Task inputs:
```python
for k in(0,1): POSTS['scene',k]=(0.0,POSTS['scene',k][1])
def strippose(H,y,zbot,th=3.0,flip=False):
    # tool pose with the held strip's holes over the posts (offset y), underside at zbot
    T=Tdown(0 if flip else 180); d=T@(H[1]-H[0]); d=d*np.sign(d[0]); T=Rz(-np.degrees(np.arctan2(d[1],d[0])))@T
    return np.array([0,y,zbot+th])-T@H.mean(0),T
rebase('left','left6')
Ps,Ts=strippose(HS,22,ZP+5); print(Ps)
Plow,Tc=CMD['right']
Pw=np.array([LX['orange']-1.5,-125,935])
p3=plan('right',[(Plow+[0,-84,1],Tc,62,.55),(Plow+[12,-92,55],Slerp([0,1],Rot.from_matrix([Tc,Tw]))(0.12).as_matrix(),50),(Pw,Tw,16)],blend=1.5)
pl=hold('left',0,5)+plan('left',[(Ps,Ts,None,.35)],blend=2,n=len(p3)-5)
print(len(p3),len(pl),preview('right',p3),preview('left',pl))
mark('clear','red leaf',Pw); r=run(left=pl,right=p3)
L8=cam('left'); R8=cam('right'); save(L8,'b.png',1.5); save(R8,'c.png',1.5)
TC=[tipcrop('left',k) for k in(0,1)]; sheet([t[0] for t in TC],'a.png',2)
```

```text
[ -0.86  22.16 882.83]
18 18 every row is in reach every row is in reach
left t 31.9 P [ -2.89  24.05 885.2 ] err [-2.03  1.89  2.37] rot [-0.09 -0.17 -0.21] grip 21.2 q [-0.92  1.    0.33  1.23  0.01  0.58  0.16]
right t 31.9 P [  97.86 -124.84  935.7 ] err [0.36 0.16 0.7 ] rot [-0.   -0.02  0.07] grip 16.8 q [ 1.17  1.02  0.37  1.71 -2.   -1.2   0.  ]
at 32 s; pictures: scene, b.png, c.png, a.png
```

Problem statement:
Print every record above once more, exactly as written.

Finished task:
```python
for k in(0,1): POSTS['scene',k]=(0.0,POSTS['scene',k][1])
def strippose(H,y,zbot,th=3.0,flip=False):
    # tool pose with the held strip's holes over the posts (offset y), underside at zbot
    T=Tdown(0 if flip else 180); d=T@(H[1]-H[0]); d=d*np.sign(d[0]); T=Rz(-np.degrees(np.arctan2(d[1],d[0])))@T
    return np.array([0,y,zbot+th])-T@H.mean(0),T
rebase('left','left6')
Ps,Ts=strippose(HS,22,ZP+5); print(Ps)
Plow,Tc=CMD['right']
Pw=np.array([LX['orange']-1.5,-125,935])
p3=plan('right',[(Plow+[0,-84,1],Tc,62,.55),(Plow+[12,-92,55],Slerp([0,1],Rot.from_matrix([Tc,Tw]))(0.12).as_matrix(),50),(Pw,Tw,16)],blend=1.5)
pl=hold('left',0,5)+plan('left',[(Ps,Ts,None,.35)],blend=2,n=len(p3)-5)
print(len(p3),len(pl),preview('right',p3),preview('left',pl))
mark('clear','red leaf',Pw); r=run(left=pl,right=p3)
L8=cam('left'); R8=cam('right'); save(L8,'b.png',1.5); save(R8,'c.png',1.5)
TC=[tipcrop('left',k) for k in(0,1)]; sheet([t[0] for t in TC],'a.png',2)
```

```text
[ -0.86  22.16 882.83]
18 18 every row is in reach every row is in reach
left t 31.9 P [ -2.89  24.05 885.2 ] err [-2.03  1.89  2.37] rot [-0.09 -0.17 -0.21] grip 21.2 q [-0.92  1.    0.33  1.23  0.01  0.58  0.16]
right t 31.9 P [  97.86 -124.84  935.7 ] err [0.36 0.16 0.7 ] rot [-0.   -0.02  0.07] grip 16.8 q [ 1.17  1.02  0.37  1.71 -2.   -1.2   0.  ]
at 32 s; pictures: scene, b.png, c.png, a.png
```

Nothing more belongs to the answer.